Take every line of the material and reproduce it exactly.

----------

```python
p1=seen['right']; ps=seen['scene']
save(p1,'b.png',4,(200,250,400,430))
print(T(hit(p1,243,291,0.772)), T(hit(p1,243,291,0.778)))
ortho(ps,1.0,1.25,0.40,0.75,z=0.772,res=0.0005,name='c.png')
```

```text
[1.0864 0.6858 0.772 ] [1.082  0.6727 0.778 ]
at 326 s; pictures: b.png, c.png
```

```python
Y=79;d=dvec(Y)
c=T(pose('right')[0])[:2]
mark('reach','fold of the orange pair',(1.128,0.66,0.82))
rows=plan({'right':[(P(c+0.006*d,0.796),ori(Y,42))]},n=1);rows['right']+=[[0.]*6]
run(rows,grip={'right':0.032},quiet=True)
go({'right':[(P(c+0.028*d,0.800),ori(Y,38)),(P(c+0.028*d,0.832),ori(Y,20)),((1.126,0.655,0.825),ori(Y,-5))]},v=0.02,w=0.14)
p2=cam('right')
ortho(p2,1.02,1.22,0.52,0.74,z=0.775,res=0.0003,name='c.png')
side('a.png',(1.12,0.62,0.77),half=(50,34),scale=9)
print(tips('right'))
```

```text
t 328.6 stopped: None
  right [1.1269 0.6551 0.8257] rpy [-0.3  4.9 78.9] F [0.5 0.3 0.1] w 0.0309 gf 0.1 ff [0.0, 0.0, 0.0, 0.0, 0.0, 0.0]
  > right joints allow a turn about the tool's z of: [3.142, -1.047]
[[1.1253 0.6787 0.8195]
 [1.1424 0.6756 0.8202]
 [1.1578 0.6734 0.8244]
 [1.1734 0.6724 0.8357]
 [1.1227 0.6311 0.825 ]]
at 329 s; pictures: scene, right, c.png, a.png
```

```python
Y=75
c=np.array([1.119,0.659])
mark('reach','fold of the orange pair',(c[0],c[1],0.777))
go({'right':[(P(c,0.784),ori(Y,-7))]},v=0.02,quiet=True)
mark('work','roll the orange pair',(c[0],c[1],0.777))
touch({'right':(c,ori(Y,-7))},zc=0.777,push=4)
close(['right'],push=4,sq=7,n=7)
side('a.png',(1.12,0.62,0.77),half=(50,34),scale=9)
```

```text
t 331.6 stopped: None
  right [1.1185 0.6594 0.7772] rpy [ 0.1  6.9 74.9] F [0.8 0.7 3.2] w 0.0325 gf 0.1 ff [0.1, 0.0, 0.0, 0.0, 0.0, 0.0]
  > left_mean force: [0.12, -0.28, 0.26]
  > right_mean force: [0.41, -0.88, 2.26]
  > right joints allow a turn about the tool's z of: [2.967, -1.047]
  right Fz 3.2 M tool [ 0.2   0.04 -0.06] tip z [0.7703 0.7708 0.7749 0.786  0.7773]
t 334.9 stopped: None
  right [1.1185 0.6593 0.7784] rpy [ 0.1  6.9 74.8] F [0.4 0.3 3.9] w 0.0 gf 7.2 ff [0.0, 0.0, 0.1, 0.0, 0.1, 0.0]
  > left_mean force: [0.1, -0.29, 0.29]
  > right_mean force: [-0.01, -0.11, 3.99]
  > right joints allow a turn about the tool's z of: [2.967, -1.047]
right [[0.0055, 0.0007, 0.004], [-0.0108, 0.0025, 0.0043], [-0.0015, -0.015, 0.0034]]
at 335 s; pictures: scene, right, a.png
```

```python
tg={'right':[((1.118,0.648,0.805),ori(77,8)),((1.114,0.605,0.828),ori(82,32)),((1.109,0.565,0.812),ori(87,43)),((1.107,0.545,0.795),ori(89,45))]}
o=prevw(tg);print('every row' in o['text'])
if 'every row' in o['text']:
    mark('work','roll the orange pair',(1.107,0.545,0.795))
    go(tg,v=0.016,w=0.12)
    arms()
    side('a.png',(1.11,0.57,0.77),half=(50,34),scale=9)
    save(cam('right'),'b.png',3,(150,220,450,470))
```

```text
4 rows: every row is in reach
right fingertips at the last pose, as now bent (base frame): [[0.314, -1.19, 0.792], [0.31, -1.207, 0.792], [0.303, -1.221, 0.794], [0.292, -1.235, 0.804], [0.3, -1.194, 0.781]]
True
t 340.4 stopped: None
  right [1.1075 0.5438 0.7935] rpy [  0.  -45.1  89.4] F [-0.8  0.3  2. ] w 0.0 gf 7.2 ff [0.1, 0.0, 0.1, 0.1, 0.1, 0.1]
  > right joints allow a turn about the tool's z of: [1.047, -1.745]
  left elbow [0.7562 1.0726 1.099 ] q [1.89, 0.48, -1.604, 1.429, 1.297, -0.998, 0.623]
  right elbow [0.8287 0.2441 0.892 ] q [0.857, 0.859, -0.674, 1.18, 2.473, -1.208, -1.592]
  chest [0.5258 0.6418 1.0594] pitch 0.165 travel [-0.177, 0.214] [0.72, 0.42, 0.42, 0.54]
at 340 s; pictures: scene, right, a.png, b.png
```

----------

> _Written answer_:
```python
p1=seen['right']; ps=seen['scene']
save(p1,'b.png',4,(200,250,400,430))
print(T(hit(p1,243,291,0.772)), T(hit(p1,243,291,0.778)))
ortho(ps,1.0,1.25,0.40,0.75,z=0.772,res=0.0005,name='c.png')
```

```text
[1.0864 0.6858 0.772 ] [1.082  0.6727 0.778 ]
at 326 s; pictures: b.png, c.png
```

```python
Y=79;d=dvec(Y)
c=T(pose('right')[0])[:2]
mark('reach','fold of the orange pair',(1.128,0.66,0.82))
rows=plan({'right':[(P(c+0.006*d,0.796),ori(Y,42))]},n=1);rows['right']+=[[0.]*6]
run(rows,grip={'right':0.032},quiet=True)
go({'right':[(P(c+0.028*d,0.800),ori(Y,38)),(P(c+0.028*d,0.832),ori(Y,20)),((1.126,0.655,0.825),ori(Y,-5))]},v=0.02,w=0.14)
p2=cam('right')
ortho(p2,1.02,1.22,0.52,0.74,z=0.775,res=0.0003,name='c.png')
side('a.png',(1.12,0.62,0.77),half=(50,34),scale=9)
print(tips('right'))
```

```text
t 328.6 stopped: None
  right [1.1269 0.6551 0.8257] rpy [-0.3  4.9 78.9] F [0.5 0.3 0.1] w 0.0309 gf 0.1 ff [0.0, 0.0, 0.0, 0.0, 0.0, 0.0]
  > right joints allow a turn about the tool's z of: [3.142, -1.047]
[[1.1253 0.6787 0.8195]
 [1.1424 0.6756 0.8202]
 [1.1578 0.6734 0.8244]
 [1.1734 0.6724 0.8357]
 [1.1227 0.6311 0.825 ]]
at 329 s; pictures: scene, right, c.png, a.png
```

```python
Y=75
c=np.array([1.119,0.659])
mark('reach','fold of the orange pair',(c[0],c[1],0.777))
go({'right':[(P(c,0.784),ori(Y,-7))]},v=0.02,quiet=True)
mark('work','roll the orange pair',(c[0],c[1],0.777))
touch({'right':(c,ori(Y,-7))},zc=0.777,push=4)
close(['right'],push=4,sq=7,n=7)
side('a.png',(1.12,0.62,0.77),half=(50,34),scale=9)
```

```text
t 331.6 stopped: None
  right [1.1185 0.6594 0.7772] rpy [ 0.1  6.9 74.9] F [0.8 0.7 3.2] w 0.0325 gf 0.1 ff [0.1, 0.0, 0.0, 0.0, 0.0, 0.0]
  > left_mean force: [0.12, -0.28, 0.26]
  > right_mean force: [0.41, -0.88, 2.26]
  > right joints allow a turn about the tool's z of: [2.967, -1.047]
  right Fz 3.2 M tool [ 0.2   0.04 -0.06] tip z [0.7703 0.7708 0.7749 0.786  0.7773]
t 334.9 stopped: None
  right [1.1185 0.6593 0.7784] rpy [ 0.1  6.9 74.8] F [0.4 0.3 3.9] w 0.0 gf 7.2 ff [0.0, 0.0, 0.1, 0.0, 0.1, 0.0]
  > left_mean force: [0.1, -0.29, 0.29]
  > right_mean force: [-0.01, -0.11, 3.99]
  > right joints allow a turn about the tool's z of: [2.967, -1.047]
right [[0.0055, 0.0007, 0.004], [-0.0108, 0.0025, 0.0043], [-0.0015, -0.015, 0.0034]]
at 335 s; pictures: scene, right, a.png
```

```python
tg={'right':[((1.118,0.648,0.805),ori(77,8)),((1.114,0.605,0.828),ori(82,32)),((1.109,0.565,0.812),ori(87,43)),((1.107,0.545,0.795),ori(89,45))]}
o=prevw(tg);print('every row' in o['text'])
if 'every row' in o['text']:
    mark('work','roll the orange pair',(1.107,0.545,0.795))
    go(tg,v=0.016,w=0.12)
    arms()
    side('a.png',(1.11,0.57,0.77),half=(50,34),scale=9)
    save(cam('right'),'b.png',3,(150,220,450,470))
```

```text
4 rows: every row is in reach
right fingertips at the last pose, as now bent (base frame): [[0.314, -1.19, 0.792], [0.31, -1.207, 0.792], [0.303, -1.221, 0.794], [0.292, -1.235, 0.804], [0.3, -1.194, 0.781]]
True
t 340.4 stopped: None
  right [1.1075 0.5438 0.7935] rpy [  0.  -45.1  89.4] F [-0.8  0.3  2. ] w 0.0 gf 7.2 ff [0.1, 0.0, 0.1, 0.1, 0.1, 0.1]
  > right joints allow a turn about the tool's z of: [1.047, -1.745]
  left elbow [0.7562 1.0726 1.099 ] q [1.89, 0.48, -1.604, 1.429, 1.297, -0.998, 0.623]
  right elbow [0.8287 0.2441 0.892 ] q [0.857, 0.859, -0.674, 1.18, 2.473, -1.208, -1.592]
  chest [0.5258 0.6418 1.0594] pitch 0.165 travel [-0.177, 0.214] [0.72, 0.42, 0.42, 0.54]
at 340 s; pictures: scene, right, a.png, b.png
```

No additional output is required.